Acabo de llegar de la farmacia. El psiquiatra me ha cambiado la medicación y he tenido que vaciar en el punto SIGRE, el cubo de reciclaje farmacéutico, una caja de pastillas sin abrir del viejo estabilizador del ánimo que según el doctor ya no me hace efecto.

El diseño del envase que da vida al fármaco prescrito es sumamente práctico. En su interior se cobija un blíster donde se disponen los comprimidos debajo de una lámina que inserta por separado los días de la semana. Un día para cada hueco.

Un método que permite la dichosa adherencia al tratamiento. Es difícil que te olvides de tomar la medicación. Basta con que coincida el día de la semana con el que está apuntado en el estuche.

Me aburre el empecinamiento de ciertos psiquiatras que pretenden aliviar el sufrimiento de los afectados por alguna patología psíquica solamente con recetas. No soy enemigo de la farmacia pero tampoco de la terapia. Estoy convencido de que tratar la diversidad mental solamente con la farmacología es como pretender sofocar un incendio solamente acabando con el humo. ¡Es imposible!

Podría asegurar que la falta de litio no es la única respuesta a mis sufrimientos. Una de las terapias que se está aplicando con buenos propósitos son los denominados GAM, Grupos de Apoyo Mutuo. Espacios en primera persona donde nadie se siente huérfano de personalidad.

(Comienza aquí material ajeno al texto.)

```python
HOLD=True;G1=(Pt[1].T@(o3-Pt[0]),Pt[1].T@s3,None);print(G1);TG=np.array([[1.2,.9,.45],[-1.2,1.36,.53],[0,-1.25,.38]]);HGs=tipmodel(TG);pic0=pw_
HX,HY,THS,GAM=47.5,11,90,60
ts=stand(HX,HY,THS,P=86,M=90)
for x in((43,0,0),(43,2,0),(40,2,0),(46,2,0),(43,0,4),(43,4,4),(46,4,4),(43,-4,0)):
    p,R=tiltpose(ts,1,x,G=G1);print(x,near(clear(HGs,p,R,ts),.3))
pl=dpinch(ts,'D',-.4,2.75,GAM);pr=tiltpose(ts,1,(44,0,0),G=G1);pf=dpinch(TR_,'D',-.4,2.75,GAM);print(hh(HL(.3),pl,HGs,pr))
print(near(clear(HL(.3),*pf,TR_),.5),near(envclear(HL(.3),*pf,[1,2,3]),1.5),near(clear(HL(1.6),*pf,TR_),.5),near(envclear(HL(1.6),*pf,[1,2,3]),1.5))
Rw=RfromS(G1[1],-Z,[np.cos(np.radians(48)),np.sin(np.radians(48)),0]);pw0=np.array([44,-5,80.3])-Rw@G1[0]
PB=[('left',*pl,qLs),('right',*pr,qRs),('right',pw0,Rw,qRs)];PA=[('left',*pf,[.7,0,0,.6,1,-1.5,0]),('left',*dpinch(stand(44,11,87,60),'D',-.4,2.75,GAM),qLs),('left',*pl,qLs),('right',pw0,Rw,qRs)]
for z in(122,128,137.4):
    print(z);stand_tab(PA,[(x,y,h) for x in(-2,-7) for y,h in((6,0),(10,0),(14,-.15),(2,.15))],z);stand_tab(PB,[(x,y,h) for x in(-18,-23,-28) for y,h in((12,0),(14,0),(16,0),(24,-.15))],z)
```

Aceptando la invitación de un amigo madrileño con el que comparto la misma etiqueta diagnóstica, participé en la horizontalidad de un grupo de apoyo mutuo para dar una charla que abriría una mesa redonda. El tema que escogí para bautizar mi colaboración se titulaba palabras y pastillas. Por deformación profesional acostumbro a adornar de forma intencionada títulos que, en ocasiones, aparentan eslóganes promocionales.

Recuerdo el momento y lugar exacto donde nació la invitación: «Cuando pases por Madrid, dame un toque y participas en un GAM con nuestra gente», me dijo mi amigo al acabar mi intervención en el Café de las voces. Un café que ha tomado la hostelería como punto de encuentro para personas «que escuchan voces» y que comparten comanda con otros clientes accidentales ajenos al fenómeno, pero con ganas de aprender de la tolerancia.

Gracias a la Fundación que coorganiza el evento pude contar con mi aliado incondicional, Sergio, un actor cuyo papel en la serie televisiva Cuéntame da mucho que hablar. Nos inspiramos en Santa Teresa de Jesús y San Juan de la Cruz para dibujar, con humor y aires espirituales la relación de ambos santos con el sonido místico de las voces que decían disfrutar.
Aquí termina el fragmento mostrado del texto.